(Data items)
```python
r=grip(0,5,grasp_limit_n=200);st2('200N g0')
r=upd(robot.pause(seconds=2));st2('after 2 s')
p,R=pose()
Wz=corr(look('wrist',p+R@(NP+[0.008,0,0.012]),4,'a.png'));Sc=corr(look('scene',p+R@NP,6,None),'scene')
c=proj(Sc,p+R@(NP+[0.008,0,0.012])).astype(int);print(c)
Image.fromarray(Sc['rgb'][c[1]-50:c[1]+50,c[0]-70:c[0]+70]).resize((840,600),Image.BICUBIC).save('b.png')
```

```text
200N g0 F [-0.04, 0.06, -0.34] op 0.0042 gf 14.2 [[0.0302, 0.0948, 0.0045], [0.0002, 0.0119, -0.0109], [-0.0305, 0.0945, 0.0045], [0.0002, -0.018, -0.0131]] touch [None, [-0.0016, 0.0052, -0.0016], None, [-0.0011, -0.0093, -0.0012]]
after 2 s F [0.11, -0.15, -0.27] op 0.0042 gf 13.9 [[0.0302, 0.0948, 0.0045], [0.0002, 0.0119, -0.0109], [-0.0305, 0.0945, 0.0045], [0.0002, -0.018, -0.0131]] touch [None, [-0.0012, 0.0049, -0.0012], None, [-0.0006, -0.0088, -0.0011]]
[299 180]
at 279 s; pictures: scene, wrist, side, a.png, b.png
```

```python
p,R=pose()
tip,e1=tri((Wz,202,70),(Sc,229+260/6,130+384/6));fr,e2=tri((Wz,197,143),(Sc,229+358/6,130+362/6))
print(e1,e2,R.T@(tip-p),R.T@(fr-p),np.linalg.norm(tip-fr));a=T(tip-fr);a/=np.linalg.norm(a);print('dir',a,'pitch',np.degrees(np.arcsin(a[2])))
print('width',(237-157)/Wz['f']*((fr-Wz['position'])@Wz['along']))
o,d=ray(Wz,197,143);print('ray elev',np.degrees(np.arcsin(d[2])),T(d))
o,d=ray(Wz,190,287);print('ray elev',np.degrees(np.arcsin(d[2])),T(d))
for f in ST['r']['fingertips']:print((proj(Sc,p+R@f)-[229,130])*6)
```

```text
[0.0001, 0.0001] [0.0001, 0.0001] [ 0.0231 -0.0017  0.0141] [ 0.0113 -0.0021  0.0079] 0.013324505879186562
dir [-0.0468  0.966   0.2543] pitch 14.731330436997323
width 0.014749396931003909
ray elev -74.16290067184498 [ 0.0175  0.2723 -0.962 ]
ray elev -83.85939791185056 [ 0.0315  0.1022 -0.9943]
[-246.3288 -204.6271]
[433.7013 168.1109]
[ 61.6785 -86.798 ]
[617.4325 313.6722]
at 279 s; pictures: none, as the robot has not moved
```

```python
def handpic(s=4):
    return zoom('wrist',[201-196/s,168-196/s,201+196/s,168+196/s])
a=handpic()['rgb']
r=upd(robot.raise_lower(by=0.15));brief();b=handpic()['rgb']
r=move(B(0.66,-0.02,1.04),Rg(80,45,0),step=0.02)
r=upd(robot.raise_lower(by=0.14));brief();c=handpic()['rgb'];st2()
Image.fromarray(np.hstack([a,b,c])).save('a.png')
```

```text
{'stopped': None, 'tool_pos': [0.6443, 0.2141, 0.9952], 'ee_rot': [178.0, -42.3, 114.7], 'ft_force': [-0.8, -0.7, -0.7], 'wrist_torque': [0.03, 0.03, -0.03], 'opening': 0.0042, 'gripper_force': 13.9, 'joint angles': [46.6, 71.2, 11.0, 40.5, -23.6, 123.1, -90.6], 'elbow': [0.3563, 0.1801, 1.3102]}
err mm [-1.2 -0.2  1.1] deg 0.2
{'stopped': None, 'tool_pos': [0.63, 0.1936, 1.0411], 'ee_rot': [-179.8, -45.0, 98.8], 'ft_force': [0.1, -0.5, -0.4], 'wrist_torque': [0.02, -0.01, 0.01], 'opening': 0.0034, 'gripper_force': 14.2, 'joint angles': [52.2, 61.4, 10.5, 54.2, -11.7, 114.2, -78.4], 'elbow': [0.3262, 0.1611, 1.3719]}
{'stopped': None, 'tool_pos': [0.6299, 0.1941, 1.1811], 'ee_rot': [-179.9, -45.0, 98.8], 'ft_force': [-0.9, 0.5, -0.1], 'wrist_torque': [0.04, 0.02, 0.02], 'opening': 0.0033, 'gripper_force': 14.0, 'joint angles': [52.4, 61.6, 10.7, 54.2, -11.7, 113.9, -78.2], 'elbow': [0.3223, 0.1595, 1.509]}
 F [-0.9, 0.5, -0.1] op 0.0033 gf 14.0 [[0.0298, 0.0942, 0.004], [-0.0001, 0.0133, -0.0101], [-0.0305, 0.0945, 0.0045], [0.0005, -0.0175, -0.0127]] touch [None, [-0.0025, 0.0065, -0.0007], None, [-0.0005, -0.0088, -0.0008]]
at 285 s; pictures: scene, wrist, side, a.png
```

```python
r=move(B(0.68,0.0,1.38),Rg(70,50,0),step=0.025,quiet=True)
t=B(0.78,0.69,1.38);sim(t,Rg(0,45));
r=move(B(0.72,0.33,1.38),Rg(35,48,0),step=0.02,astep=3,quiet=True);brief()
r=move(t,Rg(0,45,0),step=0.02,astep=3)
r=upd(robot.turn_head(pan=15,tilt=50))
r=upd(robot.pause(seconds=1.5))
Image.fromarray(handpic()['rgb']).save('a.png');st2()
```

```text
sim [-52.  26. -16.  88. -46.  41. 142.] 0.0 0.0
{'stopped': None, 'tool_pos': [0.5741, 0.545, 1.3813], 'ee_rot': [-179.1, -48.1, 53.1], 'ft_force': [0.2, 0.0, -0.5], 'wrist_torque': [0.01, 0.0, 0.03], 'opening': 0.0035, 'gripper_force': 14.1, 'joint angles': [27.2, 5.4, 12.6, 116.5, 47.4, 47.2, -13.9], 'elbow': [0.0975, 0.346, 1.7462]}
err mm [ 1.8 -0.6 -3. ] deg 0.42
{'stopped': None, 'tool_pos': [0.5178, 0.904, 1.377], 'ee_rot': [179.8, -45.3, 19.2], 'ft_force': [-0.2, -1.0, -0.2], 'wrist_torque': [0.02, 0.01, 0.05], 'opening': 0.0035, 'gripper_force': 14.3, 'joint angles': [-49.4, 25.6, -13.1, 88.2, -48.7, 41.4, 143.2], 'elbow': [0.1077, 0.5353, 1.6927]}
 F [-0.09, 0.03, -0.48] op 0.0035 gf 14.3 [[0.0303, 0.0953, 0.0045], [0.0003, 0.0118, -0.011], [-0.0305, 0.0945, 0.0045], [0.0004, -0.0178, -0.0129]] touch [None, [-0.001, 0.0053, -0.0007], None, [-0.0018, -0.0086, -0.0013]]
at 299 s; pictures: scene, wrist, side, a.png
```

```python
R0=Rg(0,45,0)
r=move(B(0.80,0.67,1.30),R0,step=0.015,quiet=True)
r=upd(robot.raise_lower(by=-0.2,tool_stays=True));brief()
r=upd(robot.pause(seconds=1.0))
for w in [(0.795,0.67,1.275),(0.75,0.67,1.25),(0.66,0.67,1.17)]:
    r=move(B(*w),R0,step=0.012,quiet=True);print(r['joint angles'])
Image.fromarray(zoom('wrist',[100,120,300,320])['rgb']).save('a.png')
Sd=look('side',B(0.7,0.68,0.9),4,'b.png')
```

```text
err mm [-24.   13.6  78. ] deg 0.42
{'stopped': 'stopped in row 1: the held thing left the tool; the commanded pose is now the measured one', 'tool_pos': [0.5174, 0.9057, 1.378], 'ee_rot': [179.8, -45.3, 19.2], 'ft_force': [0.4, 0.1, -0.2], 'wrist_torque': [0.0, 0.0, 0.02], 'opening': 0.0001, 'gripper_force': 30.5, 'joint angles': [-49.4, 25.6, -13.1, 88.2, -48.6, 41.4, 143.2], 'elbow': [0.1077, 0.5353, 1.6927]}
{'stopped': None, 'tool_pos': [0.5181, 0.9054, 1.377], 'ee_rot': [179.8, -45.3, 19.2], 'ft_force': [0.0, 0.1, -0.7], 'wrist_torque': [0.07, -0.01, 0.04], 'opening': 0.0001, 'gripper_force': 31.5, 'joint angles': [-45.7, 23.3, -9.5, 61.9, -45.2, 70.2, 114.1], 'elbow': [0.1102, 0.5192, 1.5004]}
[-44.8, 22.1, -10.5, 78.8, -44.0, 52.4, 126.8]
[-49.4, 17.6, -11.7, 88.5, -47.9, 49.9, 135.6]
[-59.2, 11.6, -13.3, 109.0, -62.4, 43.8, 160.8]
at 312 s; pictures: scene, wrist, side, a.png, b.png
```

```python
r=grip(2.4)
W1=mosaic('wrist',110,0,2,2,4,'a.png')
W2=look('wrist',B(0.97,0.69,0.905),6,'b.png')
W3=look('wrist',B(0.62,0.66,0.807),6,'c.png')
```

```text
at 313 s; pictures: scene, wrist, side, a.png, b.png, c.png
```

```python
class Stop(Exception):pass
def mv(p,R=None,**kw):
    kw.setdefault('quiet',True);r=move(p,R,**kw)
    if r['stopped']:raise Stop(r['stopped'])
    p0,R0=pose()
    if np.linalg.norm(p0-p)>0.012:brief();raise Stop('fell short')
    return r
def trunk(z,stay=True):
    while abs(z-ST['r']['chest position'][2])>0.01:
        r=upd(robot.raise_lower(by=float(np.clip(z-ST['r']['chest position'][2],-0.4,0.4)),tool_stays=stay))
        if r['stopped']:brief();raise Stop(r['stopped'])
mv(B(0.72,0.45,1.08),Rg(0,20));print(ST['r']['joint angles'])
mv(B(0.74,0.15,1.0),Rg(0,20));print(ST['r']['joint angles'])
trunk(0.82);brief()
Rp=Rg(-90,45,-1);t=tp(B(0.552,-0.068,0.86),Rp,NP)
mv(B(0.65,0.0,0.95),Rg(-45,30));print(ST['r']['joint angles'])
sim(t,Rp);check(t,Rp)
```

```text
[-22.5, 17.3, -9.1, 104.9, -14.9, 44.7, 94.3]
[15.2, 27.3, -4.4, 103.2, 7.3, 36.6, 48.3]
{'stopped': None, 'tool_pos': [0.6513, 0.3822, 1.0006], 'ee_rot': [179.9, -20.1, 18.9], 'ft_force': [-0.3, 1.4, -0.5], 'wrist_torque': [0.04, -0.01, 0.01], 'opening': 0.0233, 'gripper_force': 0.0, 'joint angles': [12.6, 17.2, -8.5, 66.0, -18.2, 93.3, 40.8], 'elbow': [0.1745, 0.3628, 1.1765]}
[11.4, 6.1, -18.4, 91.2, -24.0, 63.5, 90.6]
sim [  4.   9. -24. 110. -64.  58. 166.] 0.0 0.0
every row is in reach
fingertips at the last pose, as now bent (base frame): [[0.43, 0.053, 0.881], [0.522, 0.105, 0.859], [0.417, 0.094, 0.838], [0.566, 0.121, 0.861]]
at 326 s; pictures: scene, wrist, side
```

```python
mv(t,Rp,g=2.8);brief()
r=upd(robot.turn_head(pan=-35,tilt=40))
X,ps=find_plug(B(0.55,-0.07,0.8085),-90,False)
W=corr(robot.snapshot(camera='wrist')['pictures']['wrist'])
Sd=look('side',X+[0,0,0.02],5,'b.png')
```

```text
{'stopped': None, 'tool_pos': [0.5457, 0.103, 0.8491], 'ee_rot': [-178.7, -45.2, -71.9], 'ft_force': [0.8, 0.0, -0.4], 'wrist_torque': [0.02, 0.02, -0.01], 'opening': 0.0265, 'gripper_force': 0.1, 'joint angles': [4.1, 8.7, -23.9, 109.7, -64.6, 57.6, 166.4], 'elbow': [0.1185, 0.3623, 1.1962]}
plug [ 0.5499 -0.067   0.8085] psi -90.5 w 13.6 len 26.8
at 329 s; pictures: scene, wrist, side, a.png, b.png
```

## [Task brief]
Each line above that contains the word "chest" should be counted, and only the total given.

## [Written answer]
2